As as follow-up to an Ask Slashdot from earlier this week hatch815 asks: "I have recently been extended an offer to come work as an engineer for one of the internet search companies. In responsibility, this will be a step back, as I am currently in a management role, but as a career direction, it will provide me with unlimited exposure, learning, and advancement. The place where I work now is a small non-IT centric shop. Although I am management, I am at the top of the ladder. The tough decision is the pay decrease I would take if I did take this new position. Is the prestige and exposure worth giving up responsibility? I am too stuck in the big fish small pond mentality? Is going back to the forefront better than the psuedo-management I do now?"

9 of 89 comments (clear)

  1. Go with what will make you happy by Morgalyn · · Score: 5, Insightful

    If you are happy with your current position, I'd say stay. If you are yearning to be more hands-on and less managementy, and your lifestyle won't take a major hit by the move, then totally go for it. If you have family to consider, make sure you talk to them about it first, especially if you will have to move / make major spending changes (depending on the difference in pay).

    --
    You say you got a real solution
    Well, you know
    We'd all love to see the plan
    (The Beatles)
    1. Re:Go with what will make you happy by Atlantic+Wall · · Score: 4, Interesting

      I agree. I left a high paying management Job, for an IT job that i love. In the end i am happier because i am learning more and growing as well. Being at the same job, postion, and state everyday gets boring and eventually the money will not matter, Take the chance now. Eventually your new job will pay you more in money and peace of mind. Make a mistake now is better than making one later

      --
      To Hell with the Queen of England!
    2. Re:Go with what will make you happy by Morgalyn · · Score: 4, Interesting

      Whoa dude slow down. All the money in the world isn't worth it if you don't enjoy your job. As long as you make enough to support yourself, you should always try and do what is going to make you happiest at the end of the day. If you are utterly shallow and can only focus on the 'prestige' that money can bring, then fine, whore yourself away at whatever job pays the most. That way you can become a bitter old person who never focused on what was important in the real world, and instead just focused on the bottom line. It's attitudes like this that make all these large corporations we all seem to love to hate.

      --
      You say you got a real solution
      Well, you know
      We'd all love to see the plan
      (The Beatles)
  2. I did this twice, never again by gruntvald · · Score: 4, Insightful

    I thought I was getting some excellent experience, and I was, but I could have achieved the same result if I'd spent my extra income on some targetted certification. The pay cut just wears at you. I'd recommend confirming this by making an accurate cash flow for yourself. Once you've got your bottom line "I must make this much to operate my household" dollar figure, see if the offer covers that. Then think about how much excess cash is left over for "fun". If there isn't any, it's unlikely to work out.

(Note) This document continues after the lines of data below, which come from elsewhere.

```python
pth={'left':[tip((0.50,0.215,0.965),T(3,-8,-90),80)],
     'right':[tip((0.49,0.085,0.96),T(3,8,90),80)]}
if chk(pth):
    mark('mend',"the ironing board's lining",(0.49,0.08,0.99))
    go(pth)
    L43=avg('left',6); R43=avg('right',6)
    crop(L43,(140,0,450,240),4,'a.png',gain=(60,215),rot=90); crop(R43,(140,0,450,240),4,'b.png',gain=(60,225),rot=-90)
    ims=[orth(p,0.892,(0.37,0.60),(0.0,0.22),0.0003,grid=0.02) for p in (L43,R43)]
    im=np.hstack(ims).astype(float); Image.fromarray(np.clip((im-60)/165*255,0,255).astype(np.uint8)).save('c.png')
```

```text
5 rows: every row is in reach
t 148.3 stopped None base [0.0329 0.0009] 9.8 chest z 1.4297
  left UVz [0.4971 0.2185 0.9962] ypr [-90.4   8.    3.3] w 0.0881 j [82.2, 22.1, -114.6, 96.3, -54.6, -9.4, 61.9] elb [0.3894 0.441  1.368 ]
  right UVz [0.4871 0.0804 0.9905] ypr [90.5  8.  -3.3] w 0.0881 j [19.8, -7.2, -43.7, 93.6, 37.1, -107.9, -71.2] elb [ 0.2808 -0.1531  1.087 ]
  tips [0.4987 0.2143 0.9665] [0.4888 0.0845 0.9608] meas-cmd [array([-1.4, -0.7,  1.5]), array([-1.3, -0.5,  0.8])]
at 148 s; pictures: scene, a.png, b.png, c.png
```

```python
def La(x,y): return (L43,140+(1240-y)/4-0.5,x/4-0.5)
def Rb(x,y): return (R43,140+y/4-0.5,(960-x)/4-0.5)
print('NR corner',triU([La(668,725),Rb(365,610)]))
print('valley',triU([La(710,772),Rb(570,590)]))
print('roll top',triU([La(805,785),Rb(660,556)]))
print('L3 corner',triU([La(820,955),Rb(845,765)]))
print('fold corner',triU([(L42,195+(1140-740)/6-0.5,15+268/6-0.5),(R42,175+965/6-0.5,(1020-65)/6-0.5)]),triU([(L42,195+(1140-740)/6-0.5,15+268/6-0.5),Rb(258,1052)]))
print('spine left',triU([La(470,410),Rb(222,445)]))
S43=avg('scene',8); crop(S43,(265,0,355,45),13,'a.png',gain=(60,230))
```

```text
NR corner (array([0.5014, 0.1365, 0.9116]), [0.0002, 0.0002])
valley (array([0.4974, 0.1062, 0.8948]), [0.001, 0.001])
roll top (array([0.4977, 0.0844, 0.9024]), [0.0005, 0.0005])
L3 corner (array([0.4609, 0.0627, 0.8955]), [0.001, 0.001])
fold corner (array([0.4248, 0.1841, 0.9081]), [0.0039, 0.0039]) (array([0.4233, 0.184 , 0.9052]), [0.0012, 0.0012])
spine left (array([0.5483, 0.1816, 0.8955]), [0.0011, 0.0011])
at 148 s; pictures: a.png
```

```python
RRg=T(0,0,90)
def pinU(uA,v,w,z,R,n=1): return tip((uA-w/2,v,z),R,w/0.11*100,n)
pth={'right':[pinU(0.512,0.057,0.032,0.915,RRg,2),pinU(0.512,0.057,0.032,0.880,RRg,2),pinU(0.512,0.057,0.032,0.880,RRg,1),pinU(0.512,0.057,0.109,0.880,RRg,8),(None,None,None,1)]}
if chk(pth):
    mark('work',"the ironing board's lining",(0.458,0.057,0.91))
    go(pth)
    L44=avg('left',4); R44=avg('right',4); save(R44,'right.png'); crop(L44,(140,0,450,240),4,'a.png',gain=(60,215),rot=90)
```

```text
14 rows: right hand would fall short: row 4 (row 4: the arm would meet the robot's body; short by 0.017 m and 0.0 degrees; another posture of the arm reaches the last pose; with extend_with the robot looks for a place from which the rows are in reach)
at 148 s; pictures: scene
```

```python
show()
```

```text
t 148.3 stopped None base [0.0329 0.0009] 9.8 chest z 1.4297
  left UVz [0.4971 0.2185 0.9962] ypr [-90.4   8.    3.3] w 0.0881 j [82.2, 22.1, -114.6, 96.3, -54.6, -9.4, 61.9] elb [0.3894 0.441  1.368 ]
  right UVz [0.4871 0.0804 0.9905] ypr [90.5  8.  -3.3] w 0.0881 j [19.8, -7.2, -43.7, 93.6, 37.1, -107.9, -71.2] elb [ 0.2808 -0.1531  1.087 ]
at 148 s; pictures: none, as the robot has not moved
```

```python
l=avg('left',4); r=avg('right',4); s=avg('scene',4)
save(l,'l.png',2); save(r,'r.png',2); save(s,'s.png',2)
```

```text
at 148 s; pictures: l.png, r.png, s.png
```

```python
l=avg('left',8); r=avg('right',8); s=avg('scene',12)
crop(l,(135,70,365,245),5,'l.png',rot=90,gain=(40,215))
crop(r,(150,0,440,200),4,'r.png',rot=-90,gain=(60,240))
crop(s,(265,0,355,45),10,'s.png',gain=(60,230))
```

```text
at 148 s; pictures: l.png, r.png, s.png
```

  3. Dear Slashdot by bcrowell · · Score: 5, Funny
    Dear Slashdot,

    I've been going out with this one woman, Sara, and I really like her, but recently I met this other women, Gina, and she's really cool too. Which one should I pick?

    1. Re:Dear Slashdot by SwimsWithTheFishes · · Score: 4, Funny

      I you are posting on Slashdot, then both those women are blow-up dolls. Keep them both.

      --
      *click**beep**beep* Scotty, One to Mod up!
    2. Re:Dear Slashdot by killmenow · · Score: 4, Funny

      This reminds me of an old joke about men:

      A man had been dating three different women, all of whom he enjoyed very much. He actually felt he was in love with each of them, but he realized he could not keep up seeing all of them and he needed to pick just one to marry. The problem was: he couldn't decide. After a great deal of thought, he finally came up with an idea. He would give each of them $1000 and see what they did with it.

      So, he gave each the money and waited. The first woman spent the money on herself, bought new clothes, had her nails and hair done, etc., and said she wanted to look good for him. The second woman spent the money on him, bought him gifts, etc., and said she just wanted to show him how much he meant to her. The third woman took the money and invested it, tripling it to $3000 in a week.

      After he saw what each woman did with the money, he thought for a while, then disregarded the whole thing and married the one with the biggest tits.

  4. Managerial vs Engineering responsibility by Morgaine · · Score: 4, Insightful

    In responsibility, this will be a step back, as I am currently in a management role

    That is a stunning statement from my perspective, stunning in the worst possible way. It presupposes that a technical role carries less responsibility than a managerial one, which is a terrible indictment of how you perceive relationships in the workplace. It certainly doesn't reflect my approach to responsibility in software and systems engineering in any place where I have worked professionally.

    Perhaps it reflects the outlook of some hypothetical 9-5 techie who couldn't care less what he does in the office, but it's not an outlook that is at all common. Quite the opposite: it is usually the middle management that is 9-5, and the technical people slug their guts out around the clock. While hours beyond the call of duty do not mean everything, nevertheless they do imply dedication and responsibility.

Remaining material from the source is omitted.